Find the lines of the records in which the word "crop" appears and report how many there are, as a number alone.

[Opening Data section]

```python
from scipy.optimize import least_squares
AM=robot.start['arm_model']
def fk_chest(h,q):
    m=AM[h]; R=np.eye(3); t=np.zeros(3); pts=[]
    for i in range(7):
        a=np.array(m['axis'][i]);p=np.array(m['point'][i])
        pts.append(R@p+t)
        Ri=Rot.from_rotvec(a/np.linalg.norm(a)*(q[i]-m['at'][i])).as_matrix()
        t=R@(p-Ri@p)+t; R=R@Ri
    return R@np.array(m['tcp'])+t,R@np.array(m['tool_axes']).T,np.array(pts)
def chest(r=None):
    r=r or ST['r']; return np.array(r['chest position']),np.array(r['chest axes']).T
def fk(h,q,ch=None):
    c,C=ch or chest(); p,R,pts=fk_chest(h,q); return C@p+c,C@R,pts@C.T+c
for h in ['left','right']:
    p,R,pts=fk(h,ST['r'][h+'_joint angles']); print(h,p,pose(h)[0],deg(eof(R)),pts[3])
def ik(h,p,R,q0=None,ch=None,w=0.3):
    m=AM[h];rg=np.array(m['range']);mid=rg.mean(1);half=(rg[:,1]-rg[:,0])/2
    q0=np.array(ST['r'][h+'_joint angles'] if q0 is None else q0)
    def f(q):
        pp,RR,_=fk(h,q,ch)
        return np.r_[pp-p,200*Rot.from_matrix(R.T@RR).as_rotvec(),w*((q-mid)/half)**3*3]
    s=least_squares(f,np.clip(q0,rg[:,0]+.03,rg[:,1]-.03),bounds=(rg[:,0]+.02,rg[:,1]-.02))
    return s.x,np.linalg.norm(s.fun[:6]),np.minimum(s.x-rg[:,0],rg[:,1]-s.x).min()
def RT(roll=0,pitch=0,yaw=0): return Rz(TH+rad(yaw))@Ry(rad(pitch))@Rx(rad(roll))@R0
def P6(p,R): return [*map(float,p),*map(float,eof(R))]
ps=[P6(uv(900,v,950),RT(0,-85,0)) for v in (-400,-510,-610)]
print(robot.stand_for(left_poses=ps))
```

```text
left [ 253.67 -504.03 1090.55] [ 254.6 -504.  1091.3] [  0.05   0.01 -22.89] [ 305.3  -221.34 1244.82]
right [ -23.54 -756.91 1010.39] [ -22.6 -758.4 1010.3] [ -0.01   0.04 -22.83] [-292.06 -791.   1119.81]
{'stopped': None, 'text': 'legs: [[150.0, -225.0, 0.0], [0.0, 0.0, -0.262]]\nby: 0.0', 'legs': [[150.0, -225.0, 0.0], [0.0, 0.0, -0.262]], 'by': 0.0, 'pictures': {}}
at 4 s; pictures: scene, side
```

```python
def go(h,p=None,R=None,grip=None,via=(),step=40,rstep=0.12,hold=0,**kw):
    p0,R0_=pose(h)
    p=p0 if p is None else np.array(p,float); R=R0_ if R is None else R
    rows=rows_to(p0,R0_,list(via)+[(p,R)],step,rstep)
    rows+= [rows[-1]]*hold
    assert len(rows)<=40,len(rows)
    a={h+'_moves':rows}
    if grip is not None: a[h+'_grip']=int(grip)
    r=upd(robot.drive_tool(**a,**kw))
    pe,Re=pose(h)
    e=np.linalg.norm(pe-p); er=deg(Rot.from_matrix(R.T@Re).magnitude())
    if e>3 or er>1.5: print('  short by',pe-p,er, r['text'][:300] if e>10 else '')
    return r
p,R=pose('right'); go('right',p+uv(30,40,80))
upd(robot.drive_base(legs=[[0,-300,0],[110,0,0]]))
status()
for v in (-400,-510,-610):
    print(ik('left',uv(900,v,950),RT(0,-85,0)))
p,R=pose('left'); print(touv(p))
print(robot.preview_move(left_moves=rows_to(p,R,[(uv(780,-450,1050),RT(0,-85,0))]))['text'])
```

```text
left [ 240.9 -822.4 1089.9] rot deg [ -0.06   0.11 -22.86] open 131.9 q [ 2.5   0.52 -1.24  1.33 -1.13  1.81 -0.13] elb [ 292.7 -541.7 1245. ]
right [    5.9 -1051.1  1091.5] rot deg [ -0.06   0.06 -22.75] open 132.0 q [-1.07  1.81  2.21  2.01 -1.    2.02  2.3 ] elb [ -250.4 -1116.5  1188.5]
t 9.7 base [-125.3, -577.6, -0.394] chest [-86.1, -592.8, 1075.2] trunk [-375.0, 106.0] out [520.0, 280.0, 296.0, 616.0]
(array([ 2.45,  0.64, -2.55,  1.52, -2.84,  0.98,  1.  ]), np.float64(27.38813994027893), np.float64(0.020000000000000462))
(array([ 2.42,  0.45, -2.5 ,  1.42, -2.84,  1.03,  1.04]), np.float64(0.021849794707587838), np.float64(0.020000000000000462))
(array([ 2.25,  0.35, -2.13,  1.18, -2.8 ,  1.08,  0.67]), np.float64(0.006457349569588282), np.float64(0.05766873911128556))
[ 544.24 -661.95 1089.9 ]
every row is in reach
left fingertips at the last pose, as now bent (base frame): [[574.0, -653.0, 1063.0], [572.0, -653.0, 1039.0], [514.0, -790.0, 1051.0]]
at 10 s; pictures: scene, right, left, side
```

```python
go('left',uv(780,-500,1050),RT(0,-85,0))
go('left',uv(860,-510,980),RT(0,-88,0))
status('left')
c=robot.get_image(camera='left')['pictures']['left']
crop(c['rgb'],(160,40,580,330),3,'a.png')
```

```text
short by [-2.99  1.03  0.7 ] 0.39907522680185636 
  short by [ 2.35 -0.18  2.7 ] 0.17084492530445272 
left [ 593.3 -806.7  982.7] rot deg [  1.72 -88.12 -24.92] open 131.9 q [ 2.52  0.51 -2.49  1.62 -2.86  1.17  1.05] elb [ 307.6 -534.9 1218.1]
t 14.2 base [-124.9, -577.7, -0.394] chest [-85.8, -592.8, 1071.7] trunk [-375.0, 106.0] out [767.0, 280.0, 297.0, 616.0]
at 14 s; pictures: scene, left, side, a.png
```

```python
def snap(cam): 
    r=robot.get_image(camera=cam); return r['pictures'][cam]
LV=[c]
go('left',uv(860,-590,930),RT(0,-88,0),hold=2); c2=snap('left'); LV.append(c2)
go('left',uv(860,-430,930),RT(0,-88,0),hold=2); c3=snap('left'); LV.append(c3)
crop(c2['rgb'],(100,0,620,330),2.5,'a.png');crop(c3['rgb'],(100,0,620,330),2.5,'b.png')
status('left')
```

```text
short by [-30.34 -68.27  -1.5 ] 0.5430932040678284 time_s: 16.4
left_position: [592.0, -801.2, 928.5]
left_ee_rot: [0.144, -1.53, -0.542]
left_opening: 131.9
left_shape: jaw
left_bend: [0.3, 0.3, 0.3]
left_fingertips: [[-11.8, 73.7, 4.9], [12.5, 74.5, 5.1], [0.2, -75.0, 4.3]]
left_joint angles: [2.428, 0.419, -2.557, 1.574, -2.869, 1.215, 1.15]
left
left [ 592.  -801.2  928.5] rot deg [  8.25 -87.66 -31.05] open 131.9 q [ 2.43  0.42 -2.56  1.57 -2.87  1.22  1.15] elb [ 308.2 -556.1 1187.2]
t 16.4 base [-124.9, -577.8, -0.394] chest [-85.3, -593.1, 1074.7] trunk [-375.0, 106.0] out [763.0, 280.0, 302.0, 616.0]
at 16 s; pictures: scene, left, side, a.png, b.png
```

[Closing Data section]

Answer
2